The call was made by the Mbarara Deputy Resident District commissioner, Emmy Katera, while opening a three-day Election reporting skills training for journalists in western Uganda at Acacia Hotel in Mbarara Municipality.

Katera urged the scribes to be patriotic to their country, noting that they are also Ugandans.

“Whenever you are writing, ask yourself if the information builds or destroys Uganda,” he stated.

He added that no matter how factual news may be, it should not jeopardise the country’s security and stability.

Furthermore, he cautioned them against bias and urged them to hear from all parties.

Katera also advised journalists to utilise various government programs to supplement their earnings from journalism work.

“As Ugandans, you should always get out of your comfort zones and apply for the existing government programs,” he said.

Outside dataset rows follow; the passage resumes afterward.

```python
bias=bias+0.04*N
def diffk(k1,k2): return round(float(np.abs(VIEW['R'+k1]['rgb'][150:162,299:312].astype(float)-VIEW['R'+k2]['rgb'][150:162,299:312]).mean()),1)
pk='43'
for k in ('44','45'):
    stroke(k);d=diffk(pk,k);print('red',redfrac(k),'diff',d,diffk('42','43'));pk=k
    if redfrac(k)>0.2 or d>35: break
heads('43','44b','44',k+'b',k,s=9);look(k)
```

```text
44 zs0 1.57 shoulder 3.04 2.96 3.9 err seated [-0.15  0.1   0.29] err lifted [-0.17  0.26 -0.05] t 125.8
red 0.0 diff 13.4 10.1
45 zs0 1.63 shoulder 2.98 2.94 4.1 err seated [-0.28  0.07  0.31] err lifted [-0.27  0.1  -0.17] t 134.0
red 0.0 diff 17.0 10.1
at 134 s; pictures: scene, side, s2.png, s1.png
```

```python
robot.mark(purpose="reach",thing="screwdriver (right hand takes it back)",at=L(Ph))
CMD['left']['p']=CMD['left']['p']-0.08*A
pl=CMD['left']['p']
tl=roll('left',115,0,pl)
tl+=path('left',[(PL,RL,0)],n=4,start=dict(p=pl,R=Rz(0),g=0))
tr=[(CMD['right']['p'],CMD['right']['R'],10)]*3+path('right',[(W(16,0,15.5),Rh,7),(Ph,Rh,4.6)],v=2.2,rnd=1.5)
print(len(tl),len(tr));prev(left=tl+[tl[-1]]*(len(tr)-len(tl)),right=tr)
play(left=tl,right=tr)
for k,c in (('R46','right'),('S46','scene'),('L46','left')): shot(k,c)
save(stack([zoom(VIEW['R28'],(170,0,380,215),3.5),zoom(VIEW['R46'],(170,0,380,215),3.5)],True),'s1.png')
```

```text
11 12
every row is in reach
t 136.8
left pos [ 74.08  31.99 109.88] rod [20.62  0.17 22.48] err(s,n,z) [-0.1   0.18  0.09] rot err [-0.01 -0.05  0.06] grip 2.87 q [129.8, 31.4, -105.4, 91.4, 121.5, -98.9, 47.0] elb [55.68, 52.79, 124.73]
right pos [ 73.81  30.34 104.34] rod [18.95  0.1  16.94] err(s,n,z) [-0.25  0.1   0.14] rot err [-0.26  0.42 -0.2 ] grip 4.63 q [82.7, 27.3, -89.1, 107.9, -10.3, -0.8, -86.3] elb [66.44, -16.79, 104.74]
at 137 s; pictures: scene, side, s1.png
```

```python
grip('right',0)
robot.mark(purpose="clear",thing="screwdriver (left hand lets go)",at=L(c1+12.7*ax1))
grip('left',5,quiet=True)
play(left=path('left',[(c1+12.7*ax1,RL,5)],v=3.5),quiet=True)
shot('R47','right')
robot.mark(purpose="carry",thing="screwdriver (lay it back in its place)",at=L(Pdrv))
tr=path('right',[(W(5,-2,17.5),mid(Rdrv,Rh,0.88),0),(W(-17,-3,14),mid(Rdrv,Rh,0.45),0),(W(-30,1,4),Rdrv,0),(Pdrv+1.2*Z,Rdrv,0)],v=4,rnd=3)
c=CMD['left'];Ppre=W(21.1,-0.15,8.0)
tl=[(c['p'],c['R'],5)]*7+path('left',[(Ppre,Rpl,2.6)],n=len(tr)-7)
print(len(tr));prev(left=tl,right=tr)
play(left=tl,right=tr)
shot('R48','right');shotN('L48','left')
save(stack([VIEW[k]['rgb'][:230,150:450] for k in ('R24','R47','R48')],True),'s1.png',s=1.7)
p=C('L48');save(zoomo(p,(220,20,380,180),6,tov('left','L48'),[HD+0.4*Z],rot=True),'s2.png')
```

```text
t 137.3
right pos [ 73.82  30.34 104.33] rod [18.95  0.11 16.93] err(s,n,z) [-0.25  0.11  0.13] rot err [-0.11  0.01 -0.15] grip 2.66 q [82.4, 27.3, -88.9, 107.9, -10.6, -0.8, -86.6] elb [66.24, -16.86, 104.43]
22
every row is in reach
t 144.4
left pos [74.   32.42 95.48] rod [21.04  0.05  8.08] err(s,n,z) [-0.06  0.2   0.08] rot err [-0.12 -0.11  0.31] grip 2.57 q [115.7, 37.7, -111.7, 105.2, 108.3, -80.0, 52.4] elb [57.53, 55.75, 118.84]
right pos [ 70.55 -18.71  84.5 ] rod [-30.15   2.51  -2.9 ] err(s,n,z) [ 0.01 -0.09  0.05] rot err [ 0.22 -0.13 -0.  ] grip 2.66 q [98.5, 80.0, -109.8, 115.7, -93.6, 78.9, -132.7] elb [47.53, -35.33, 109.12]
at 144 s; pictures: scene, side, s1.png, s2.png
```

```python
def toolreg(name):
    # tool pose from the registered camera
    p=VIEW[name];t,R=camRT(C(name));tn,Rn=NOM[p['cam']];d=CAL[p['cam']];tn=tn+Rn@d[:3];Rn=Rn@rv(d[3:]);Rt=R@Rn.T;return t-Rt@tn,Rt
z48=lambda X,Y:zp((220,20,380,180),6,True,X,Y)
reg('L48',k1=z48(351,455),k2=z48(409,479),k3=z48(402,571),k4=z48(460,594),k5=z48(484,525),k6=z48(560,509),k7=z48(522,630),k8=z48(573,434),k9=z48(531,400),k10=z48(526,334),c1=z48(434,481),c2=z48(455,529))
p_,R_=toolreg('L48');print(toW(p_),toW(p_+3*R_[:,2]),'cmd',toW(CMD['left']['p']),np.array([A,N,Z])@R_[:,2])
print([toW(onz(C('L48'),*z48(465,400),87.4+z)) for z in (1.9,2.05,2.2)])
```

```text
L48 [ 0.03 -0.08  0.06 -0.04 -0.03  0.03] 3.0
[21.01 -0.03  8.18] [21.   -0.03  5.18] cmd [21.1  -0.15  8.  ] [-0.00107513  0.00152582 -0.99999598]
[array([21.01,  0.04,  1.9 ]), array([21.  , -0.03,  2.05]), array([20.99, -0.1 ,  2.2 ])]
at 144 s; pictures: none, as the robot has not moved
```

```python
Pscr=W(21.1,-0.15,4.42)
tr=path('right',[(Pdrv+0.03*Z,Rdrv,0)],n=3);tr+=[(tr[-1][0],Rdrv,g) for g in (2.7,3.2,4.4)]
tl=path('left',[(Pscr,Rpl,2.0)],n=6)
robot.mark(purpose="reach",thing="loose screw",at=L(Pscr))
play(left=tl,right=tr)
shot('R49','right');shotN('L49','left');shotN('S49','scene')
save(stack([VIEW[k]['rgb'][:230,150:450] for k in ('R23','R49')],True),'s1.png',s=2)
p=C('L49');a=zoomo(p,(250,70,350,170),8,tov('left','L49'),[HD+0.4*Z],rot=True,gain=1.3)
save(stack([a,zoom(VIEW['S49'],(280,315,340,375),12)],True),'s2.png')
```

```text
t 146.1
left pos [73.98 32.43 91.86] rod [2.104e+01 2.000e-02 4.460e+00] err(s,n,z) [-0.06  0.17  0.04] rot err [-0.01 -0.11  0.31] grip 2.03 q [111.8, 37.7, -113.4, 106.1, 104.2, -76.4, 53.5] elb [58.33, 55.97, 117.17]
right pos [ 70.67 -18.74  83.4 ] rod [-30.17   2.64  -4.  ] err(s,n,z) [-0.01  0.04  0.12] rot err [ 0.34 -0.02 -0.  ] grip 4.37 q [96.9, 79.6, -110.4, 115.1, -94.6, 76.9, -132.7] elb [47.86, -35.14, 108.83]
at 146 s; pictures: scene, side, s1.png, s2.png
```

However, in the debate that later ensued, some journalists argued that accepting government support would be compromising their independence.

A veteran news journalist and lecturer at Makerere University, John Baptist Wasswa asked journalists to desist from being compromised by some news sources.

Wasswa also asked journalists to uphold professional practices like accuracy, balance and fairness, truthfulness among others.

He implored scribes to focus on research about the various stories they are going to cover so as to feed the audience with the most trusted news.

Wasswa asked media houses to offer an equal platform to all candidates to help the public in making informed decisions.

The need for gender balance in reporting was also emphasised in fair reporting.

“Whether paid for or not, election civic education is our mandate and we must offer it to our audience,” he added.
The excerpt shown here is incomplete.